Rio de Janeiro - Atribuo a dúvida aos neurônios castigados pela vida, pelo excesso de complicações e fadigas. Mas li não sei onde que, durante a campanha de Napoleão na Itália, o equivalente ao banco central da época fez as contas e achou que a França gastava muito com as tropas, pediu que ele voltasse, pois as finanças do país estavam exauridas. E os banqueiros particulares, que pagavam parte da fatura, queriam receber o que era deles, com os juros de praxe.
Acho que Stendhal fala sobre isso, mas o autor de "Le Rouge et le Noir" era mentiroso, inventava tudo, não é fonte histórica, embora seja um dos melhores mananciais para saber como se faz literatura e arte.

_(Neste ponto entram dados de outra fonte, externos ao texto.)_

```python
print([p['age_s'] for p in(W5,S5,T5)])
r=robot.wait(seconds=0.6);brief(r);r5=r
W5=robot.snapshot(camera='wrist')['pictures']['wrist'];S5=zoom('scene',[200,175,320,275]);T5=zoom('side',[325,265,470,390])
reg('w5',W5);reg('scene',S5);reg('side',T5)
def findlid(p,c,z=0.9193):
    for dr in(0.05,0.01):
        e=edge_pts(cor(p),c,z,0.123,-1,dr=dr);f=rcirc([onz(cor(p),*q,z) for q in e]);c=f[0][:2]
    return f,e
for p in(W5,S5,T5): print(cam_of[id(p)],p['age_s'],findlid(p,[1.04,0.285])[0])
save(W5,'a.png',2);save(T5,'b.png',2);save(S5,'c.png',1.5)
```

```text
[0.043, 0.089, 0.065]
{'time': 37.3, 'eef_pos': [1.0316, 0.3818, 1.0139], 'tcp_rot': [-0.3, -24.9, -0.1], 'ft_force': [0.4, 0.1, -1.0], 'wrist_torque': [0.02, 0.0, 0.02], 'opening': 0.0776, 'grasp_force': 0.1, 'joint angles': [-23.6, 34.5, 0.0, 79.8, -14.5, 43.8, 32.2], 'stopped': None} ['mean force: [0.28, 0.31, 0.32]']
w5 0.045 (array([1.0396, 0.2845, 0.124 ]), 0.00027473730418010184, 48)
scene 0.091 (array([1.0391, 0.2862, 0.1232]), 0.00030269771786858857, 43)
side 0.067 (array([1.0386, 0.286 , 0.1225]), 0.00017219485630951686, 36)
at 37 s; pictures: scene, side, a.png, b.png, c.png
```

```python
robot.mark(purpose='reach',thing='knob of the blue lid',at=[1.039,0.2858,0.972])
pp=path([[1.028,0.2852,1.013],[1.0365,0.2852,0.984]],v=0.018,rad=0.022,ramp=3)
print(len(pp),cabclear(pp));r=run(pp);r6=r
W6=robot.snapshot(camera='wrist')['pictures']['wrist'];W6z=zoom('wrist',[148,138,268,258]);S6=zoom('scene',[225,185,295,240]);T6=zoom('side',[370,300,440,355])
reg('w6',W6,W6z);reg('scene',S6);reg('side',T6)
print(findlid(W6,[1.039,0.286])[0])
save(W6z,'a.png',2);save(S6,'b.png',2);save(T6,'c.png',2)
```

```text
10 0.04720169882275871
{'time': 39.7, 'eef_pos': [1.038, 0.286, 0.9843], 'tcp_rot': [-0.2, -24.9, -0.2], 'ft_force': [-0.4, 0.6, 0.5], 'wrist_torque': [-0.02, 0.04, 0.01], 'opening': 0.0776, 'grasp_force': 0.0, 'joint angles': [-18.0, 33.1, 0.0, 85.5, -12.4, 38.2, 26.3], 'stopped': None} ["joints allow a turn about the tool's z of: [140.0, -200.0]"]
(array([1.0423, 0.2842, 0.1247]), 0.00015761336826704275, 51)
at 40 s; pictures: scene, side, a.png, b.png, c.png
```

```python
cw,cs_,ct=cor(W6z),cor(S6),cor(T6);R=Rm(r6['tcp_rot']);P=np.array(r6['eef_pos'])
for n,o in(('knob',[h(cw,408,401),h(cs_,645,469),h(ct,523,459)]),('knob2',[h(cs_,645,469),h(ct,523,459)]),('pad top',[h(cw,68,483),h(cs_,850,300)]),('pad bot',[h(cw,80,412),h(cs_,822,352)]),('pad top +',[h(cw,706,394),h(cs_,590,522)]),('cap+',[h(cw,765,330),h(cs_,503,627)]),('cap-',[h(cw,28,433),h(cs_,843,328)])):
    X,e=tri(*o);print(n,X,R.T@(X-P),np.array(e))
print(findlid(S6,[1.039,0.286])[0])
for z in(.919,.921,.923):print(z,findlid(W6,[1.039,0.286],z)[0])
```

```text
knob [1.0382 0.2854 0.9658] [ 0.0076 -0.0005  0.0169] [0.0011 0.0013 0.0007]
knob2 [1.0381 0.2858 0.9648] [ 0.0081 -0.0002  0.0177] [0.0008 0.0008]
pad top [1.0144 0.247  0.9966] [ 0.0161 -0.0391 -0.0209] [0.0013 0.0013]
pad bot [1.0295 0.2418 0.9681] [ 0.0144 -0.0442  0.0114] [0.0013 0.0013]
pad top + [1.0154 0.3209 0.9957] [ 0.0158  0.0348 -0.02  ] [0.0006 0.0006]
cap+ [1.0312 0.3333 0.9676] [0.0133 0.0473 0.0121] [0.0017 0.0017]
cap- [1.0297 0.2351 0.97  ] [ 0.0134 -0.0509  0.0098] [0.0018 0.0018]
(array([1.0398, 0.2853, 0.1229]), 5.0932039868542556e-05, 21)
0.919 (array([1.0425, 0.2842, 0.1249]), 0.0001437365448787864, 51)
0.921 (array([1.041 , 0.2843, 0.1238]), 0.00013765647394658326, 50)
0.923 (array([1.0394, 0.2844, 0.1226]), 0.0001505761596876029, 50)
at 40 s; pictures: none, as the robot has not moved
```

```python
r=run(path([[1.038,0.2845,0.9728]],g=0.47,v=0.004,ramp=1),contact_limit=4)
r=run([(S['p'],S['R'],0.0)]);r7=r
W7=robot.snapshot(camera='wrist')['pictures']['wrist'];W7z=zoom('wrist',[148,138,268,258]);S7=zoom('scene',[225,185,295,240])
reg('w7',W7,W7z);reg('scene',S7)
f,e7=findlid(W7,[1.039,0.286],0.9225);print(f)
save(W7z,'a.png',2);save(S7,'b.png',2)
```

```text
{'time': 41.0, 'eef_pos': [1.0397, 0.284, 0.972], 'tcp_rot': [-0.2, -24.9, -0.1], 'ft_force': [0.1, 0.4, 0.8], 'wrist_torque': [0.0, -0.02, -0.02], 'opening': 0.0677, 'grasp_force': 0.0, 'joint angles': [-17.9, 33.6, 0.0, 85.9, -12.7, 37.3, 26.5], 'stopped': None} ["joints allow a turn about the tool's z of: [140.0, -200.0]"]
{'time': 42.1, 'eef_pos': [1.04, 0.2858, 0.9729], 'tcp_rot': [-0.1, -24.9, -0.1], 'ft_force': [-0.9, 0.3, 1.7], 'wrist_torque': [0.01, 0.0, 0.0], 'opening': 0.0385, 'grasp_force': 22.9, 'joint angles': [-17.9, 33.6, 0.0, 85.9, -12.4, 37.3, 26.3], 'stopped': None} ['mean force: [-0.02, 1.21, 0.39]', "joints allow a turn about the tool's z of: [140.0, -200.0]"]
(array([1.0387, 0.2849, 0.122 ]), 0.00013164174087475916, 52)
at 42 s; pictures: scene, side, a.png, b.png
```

Lembrei isso porque a resposta de Napoleão para os banqueiros foi um palavrão, o mesmo que outro general francês pronunciou após uma derrota. A diferença é que Napoleão estava em vésperas de Marengo, que muitos até hoje consideram sua maior façanha.
Felizmente, o governo brasileiro ainda não chegou ao interessante estágio de hospício, em que abundam napoleões andando pelos corredores com a mão na barriga e dando ordens para a cavalaria atacar e a artilharia disparar. Mas está perto disso.
A prioridade que FHC deu àquilo que o governo arrota como "credibilidade internacional" acabou nisso que aí está: estamos sem credibilidade e sem desenvolvimento.
Sei que não foi Stendhal o autor da frase muito repetida e cujo teor vai de memória mesmo: pode-se enganar alguns durante todo o tempo; pode-se enganar a todos durante algum tempo; mas não se pode enganar todo mundo durante todo o tempo.
O governo de FHC dá sinais de ingovernabilidade -leio isso cada vez mais nos editoriais da mídia. Bichado politicamente, com suspeitas de corrupção até aqui não investigadas, a crise de agora está longe de ser apenas econômico-financeira. É uma crise de poder.